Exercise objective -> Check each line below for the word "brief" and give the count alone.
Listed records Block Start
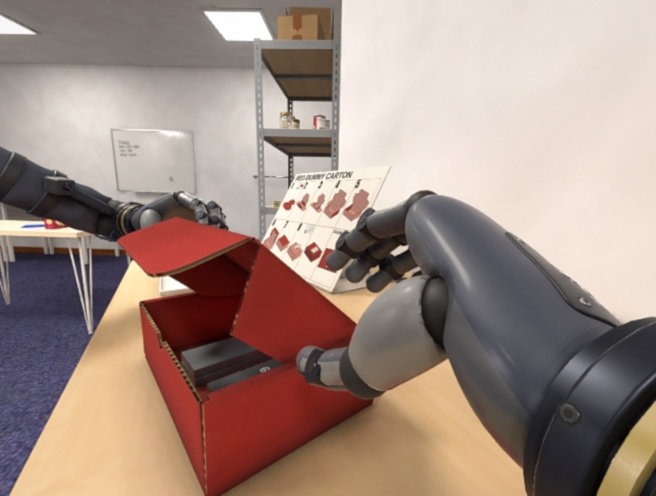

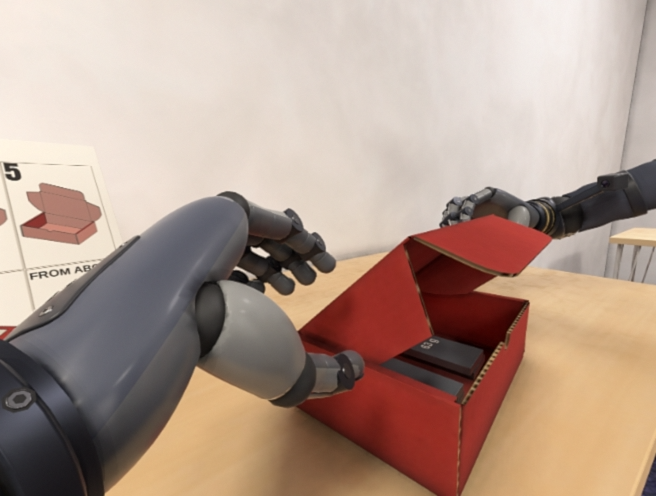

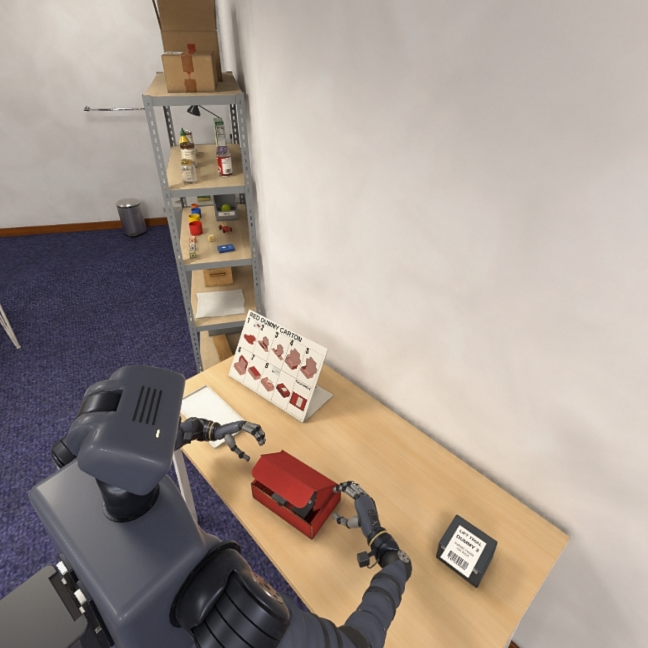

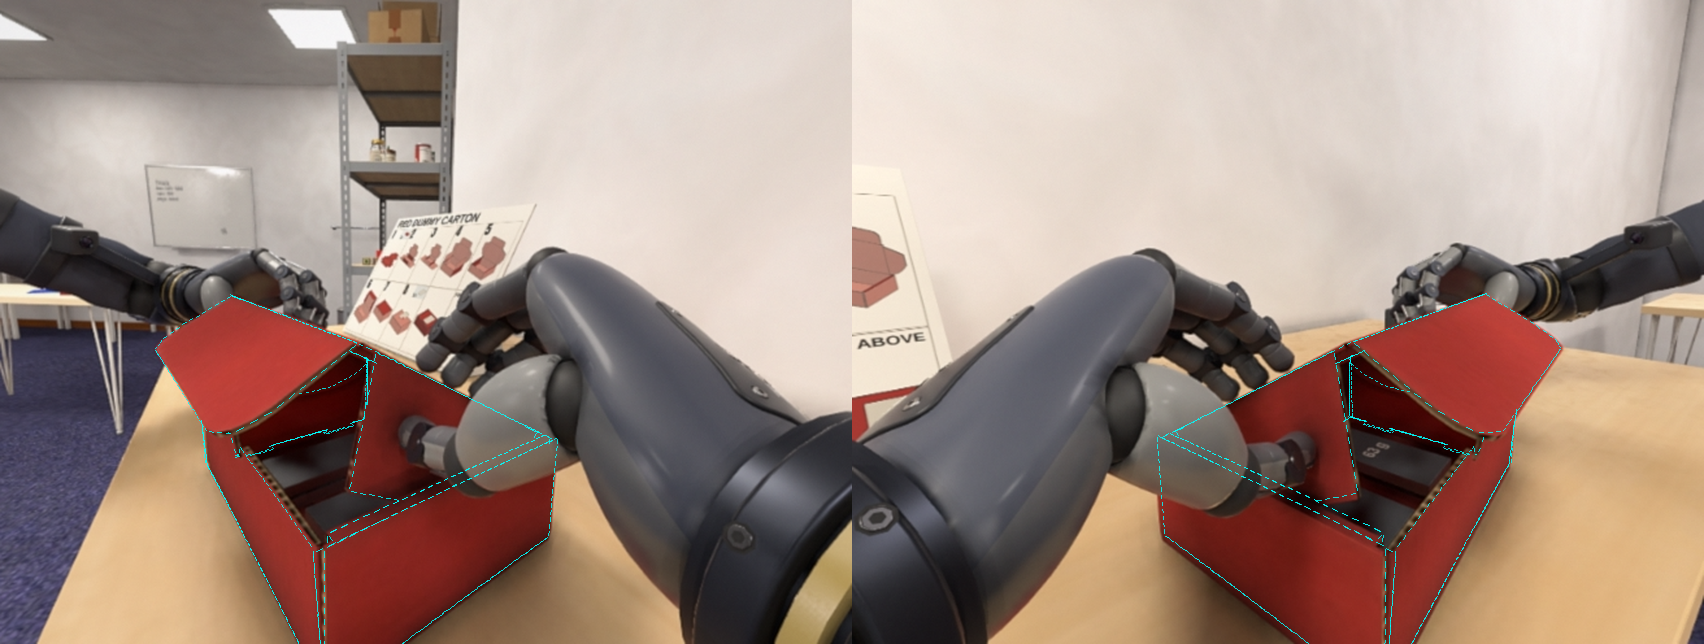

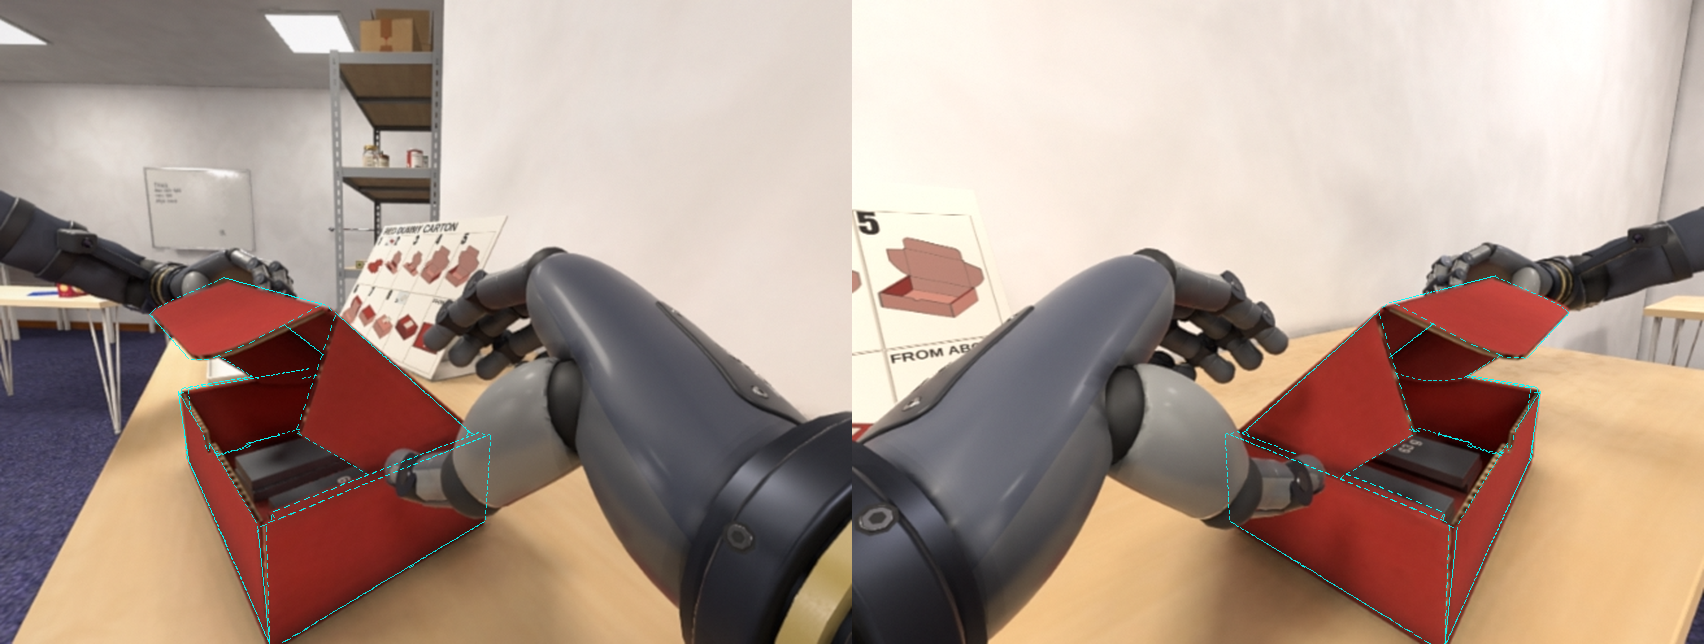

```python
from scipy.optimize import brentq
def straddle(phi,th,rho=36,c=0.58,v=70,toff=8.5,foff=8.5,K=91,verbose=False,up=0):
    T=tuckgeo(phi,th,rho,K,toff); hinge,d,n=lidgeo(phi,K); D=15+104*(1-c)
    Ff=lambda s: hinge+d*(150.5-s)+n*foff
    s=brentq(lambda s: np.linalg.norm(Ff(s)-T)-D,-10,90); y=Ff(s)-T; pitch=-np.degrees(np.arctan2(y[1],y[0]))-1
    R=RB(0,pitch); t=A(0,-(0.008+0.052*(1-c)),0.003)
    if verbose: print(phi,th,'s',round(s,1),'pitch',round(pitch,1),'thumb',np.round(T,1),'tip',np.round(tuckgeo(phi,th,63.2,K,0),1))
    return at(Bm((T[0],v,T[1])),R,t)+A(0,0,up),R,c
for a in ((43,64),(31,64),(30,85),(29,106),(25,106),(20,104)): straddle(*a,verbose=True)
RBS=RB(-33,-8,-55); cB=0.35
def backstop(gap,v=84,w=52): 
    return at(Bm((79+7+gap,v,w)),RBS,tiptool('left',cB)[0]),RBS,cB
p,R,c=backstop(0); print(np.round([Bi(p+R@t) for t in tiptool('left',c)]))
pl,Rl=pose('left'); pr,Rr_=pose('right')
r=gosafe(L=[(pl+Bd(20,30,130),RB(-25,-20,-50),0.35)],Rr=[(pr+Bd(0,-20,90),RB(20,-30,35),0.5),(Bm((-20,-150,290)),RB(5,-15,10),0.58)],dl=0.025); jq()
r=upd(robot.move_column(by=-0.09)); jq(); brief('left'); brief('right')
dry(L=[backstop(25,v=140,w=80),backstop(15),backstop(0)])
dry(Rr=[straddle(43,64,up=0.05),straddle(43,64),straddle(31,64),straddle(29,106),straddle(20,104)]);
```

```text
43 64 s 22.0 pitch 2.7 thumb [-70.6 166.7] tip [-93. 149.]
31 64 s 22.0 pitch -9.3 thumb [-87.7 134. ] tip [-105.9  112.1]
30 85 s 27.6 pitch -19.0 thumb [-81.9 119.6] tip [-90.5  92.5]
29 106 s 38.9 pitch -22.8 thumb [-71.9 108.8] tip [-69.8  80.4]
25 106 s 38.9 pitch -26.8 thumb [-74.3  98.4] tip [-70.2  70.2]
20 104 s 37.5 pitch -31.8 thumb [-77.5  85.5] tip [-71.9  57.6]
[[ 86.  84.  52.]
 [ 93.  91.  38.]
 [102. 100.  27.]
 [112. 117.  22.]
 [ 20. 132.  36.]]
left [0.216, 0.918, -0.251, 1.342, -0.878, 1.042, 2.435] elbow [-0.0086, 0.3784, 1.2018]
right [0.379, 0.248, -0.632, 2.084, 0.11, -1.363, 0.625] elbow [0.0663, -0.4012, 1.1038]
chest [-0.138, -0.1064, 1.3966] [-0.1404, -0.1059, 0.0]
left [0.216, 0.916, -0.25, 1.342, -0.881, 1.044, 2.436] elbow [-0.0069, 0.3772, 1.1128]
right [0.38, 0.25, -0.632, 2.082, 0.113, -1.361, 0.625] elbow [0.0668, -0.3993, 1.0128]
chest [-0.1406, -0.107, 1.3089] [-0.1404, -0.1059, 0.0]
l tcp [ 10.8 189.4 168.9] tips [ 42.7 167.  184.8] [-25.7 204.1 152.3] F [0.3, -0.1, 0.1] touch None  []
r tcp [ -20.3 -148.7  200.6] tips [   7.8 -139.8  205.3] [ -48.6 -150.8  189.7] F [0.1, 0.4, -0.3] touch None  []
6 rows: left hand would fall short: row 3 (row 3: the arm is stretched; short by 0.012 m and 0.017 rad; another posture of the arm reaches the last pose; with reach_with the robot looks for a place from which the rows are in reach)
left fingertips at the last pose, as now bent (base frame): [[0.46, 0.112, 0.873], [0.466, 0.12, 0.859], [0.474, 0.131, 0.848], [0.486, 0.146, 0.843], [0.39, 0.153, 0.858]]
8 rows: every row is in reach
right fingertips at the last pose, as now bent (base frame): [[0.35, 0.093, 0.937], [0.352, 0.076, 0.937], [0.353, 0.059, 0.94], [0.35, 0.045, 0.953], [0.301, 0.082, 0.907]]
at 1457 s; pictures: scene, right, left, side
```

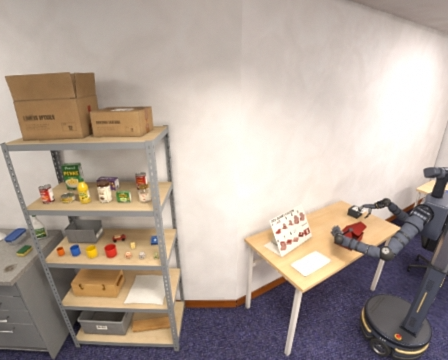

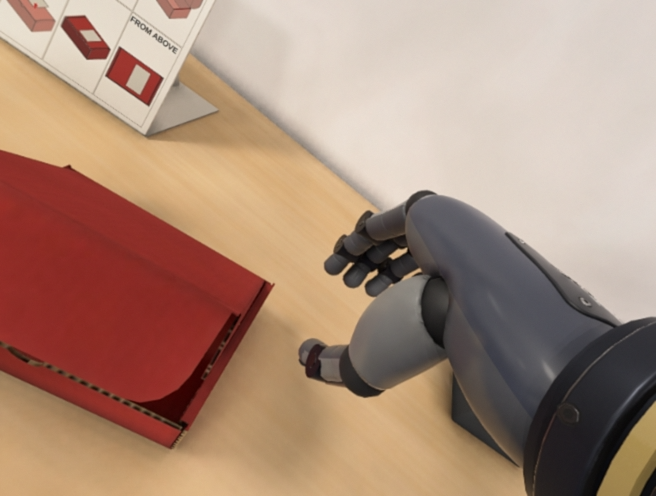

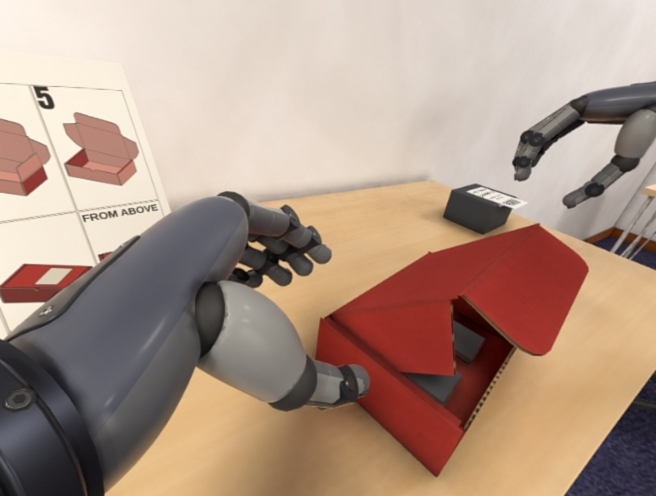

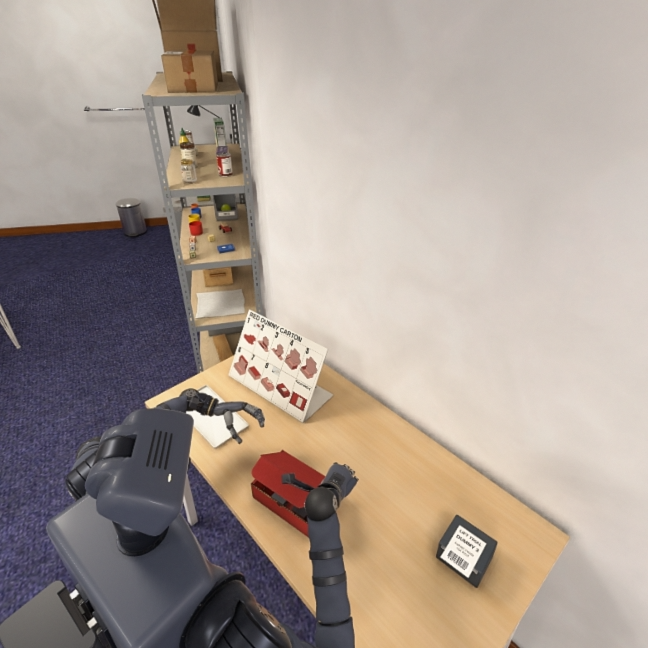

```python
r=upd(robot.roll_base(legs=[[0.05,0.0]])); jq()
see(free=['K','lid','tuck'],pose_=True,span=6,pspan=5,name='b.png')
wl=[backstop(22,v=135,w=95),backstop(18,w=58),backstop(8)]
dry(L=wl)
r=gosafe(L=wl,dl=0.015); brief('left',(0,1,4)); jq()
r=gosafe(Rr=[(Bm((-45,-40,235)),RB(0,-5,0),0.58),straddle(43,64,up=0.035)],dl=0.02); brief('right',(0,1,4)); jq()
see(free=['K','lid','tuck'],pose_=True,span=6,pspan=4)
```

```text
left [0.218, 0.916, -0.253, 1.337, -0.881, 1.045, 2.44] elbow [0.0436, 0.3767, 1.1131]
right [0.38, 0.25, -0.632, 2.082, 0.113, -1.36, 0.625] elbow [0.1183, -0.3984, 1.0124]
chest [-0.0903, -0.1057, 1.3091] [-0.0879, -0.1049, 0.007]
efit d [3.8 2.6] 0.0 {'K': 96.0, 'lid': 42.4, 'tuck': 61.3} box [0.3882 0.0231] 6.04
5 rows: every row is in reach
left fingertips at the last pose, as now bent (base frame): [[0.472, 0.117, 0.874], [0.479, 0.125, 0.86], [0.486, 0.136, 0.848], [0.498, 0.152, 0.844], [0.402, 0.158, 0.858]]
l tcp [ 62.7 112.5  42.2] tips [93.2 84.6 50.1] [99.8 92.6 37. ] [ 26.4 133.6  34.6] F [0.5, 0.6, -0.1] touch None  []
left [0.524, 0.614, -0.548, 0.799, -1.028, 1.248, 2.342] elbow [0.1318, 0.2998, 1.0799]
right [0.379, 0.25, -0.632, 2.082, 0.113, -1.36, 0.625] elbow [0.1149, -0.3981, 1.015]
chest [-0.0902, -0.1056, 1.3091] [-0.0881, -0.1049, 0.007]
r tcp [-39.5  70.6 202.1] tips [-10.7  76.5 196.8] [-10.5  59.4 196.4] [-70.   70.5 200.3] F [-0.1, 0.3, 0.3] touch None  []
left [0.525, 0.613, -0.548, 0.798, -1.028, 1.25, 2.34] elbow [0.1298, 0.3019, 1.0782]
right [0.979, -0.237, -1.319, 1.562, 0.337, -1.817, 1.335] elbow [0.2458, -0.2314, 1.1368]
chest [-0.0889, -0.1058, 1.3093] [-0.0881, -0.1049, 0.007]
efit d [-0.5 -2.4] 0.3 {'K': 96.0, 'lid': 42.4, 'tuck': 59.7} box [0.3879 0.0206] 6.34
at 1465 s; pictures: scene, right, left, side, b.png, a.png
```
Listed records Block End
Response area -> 3